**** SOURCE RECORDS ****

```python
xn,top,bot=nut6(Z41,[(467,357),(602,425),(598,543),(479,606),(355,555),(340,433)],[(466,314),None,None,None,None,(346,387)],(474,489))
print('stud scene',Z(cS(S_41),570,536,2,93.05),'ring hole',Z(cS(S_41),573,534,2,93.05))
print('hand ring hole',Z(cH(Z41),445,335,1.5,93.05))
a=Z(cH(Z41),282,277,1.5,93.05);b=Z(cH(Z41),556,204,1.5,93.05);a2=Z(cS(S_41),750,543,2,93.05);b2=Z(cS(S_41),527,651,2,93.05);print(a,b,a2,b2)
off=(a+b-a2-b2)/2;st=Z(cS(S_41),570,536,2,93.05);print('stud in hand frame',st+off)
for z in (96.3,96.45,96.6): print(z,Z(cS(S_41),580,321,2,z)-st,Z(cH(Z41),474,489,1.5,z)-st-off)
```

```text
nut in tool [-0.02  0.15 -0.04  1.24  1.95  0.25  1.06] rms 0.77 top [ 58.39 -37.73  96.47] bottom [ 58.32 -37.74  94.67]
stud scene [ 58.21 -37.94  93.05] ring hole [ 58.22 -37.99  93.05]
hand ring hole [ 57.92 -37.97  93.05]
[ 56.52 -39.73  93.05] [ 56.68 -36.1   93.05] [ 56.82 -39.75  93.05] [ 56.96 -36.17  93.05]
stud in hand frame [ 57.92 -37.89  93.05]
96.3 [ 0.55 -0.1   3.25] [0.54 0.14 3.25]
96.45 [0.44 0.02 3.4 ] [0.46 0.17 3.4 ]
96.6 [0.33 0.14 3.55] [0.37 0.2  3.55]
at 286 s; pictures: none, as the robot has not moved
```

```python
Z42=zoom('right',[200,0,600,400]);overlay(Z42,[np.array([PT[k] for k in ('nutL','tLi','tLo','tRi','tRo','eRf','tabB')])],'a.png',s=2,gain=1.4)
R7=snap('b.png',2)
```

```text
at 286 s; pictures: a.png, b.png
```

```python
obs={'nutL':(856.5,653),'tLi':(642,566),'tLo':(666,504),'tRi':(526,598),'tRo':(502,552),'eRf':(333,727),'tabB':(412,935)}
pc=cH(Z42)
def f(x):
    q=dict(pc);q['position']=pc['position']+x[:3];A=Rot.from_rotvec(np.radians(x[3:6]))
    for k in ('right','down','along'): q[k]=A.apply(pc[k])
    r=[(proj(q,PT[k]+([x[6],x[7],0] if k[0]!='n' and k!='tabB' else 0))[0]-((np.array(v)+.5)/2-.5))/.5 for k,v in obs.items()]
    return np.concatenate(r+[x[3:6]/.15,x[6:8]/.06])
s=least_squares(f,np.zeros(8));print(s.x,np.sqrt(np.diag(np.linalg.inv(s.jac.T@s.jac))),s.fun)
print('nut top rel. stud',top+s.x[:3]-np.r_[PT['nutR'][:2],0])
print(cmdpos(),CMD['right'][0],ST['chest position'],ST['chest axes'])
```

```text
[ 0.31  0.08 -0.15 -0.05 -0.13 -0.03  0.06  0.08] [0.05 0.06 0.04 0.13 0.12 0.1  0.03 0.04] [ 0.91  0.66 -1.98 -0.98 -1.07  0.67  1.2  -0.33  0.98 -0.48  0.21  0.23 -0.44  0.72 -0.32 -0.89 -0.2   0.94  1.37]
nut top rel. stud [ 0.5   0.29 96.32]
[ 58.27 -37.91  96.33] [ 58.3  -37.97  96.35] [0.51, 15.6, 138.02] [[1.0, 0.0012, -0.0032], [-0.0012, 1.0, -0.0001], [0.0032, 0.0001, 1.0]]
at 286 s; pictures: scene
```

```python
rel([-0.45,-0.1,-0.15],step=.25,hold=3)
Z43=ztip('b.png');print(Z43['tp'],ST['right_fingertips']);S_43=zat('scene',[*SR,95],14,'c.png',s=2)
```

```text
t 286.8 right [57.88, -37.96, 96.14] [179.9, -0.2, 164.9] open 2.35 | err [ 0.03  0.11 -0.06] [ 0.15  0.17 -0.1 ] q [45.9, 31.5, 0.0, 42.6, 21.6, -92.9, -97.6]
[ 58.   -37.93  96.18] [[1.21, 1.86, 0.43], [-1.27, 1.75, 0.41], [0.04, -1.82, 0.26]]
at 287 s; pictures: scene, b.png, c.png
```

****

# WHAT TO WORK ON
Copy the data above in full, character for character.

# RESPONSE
```python
xn,top,bot=nut6(Z41,[(467,357),(602,425),(598,543),(479,606),(355,555),(340,433)],[(466,314),None,None,None,None,(346,387)],(474,489))
print('stud scene',Z(cS(S_41),570,536,2,93.05),'ring hole',Z(cS(S_41),573,534,2,93.05))
print('hand ring hole',Z(cH(Z41),445,335,1.5,93.05))
a=Z(cH(Z41),282,277,1.5,93.05);b=Z(cH(Z41),556,204,1.5,93.05);a2=Z(cS(S_41),750,543,2,93.05);b2=Z(cS(S_41),527,651,2,93.05);print(a,b,a2,b2)
off=(a+b-a2-b2)/2;st=Z(cS(S_41),570,536,2,93.05);print('stud in hand frame',st+off)
for z in (96.3,96.45,96.6): print(z,Z(cS(S_41),580,321,2,z)-st,Z(cH(Z41),474,489,1.5,z)-st-off)
```

```text
nut in tool [-0.02  0.15 -0.04  1.24  1.95  0.25  1.06] rms 0.77 top [ 58.39 -37.73  96.47] bottom [ 58.32 -37.74  94.67]
stud scene [ 58.21 -37.94  93.05] ring hole [ 58.22 -37.99  93.05]
hand ring hole [ 57.92 -37.97  93.05]
[ 56.52 -39.73  93.05] [ 56.68 -36.1   93.05] [ 56.82 -39.75  93.05] [ 56.96 -36.17  93.05]
stud in hand frame [ 57.92 -37.89  93.05]
96.3 [ 0.55 -0.1   3.25] [0.54 0.14 3.25]
96.45 [0.44 0.02 3.4 ] [0.46 0.17 3.4 ]
96.6 [0.33 0.14 3.55] [0.37 0.2  3.55]
at 286 s; pictures: none, as the robot has not moved
```

```python
Z42=zoom('right',[200,0,600,400]);overlay(Z42,[np.array([PT[k] for k in ('nutL','tLi','tLo','tRi','tRo','eRf','tabB')])],'a.png',s=2,gain=1.4)
R7=snap('b.png',2)
```

```text
at 286 s; pictures: a.png, b.png
```

```python
obs={'nutL':(856.5,653),'tLi':(642,566),'tLo':(666,504),'tRi':(526,598),'tRo':(502,552),'eRf':(333,727),'tabB':(412,935)}
pc=cH(Z42)
def f(x):
    q=dict(pc);q['position']=pc['position']+x[:3];A=Rot.from_rotvec(np.radians(x[3:6]))
    for k in ('right','down','along'): q[k]=A.apply(pc[k])
    r=[(proj(q,PT[k]+([x[6],x[7],0] if k[0]!='n' and k!='tabB' else 0))[0]-((np.array(v)+.5)/2-.5))/.5 for k,v in obs.items()]
    return np.concatenate(r+[x[3:6]/.15,x[6:8]/.06])
s=least_squares(f,np.zeros(8));print(s.x,np.sqrt(np.diag(np.linalg.inv(s.jac.T@s.jac))),s.fun)
print('nut top rel. stud',top+s.x[:3]-np.r_[PT['nutR'][:2],0])
print(cmdpos(),CMD['right'][0],ST['chest position'],ST['chest axes'])
```

```text
[ 0.31  0.08 -0.15 -0.05 -0.13 -0.03  0.06  0.08] [0.05 0.06 0.04 0.13 0.12 0.1  0.03 0.04] [ 0.91  0.66 -1.98 -0.98 -1.07  0.67  1.2  -0.33  0.98 -0.48  0.21  0.23 -0.44  0.72 -0.32 -0.89 -0.2   0.94  1.37]
nut top rel. stud [ 0.5   0.29 96.32]
[ 58.27 -37.91  96.33] [ 58.3  -37.97  96.35] [0.51, 15.6, 138.02] [[1.0, 0.0012, -0.0032], [-0.0012, 1.0, -0.0001], [0.0032, 0.0001, 1.0]]
at 286 s; pictures: scene
```

```python
rel([-0.45,-0.1,-0.15],step=.25,hold=3)
Z43=ztip('b.png');print(Z43['tp'],ST['right_fingertips']);S_43=zat('scene',[*SR,95],14,'c.png',s=2)
```

```text
t 286.8 right [57.88, -37.96, 96.14] [179.9, -0.2, 164.9] open 2.35 | err [ 0.03  0.11 -0.06] [ 0.15  0.17 -0.1 ] q [45.9, 31.5, 0.0, 42.6, 21.6, -92.9, -97.6]
[ 58.   -37.93  96.18] [[1.21, 1.86, 0.43], [-1.27, 1.75, 0.41], [0.04, -1.82, 0.26]]
at 287 s; pictures: scene, b.png, c.png
```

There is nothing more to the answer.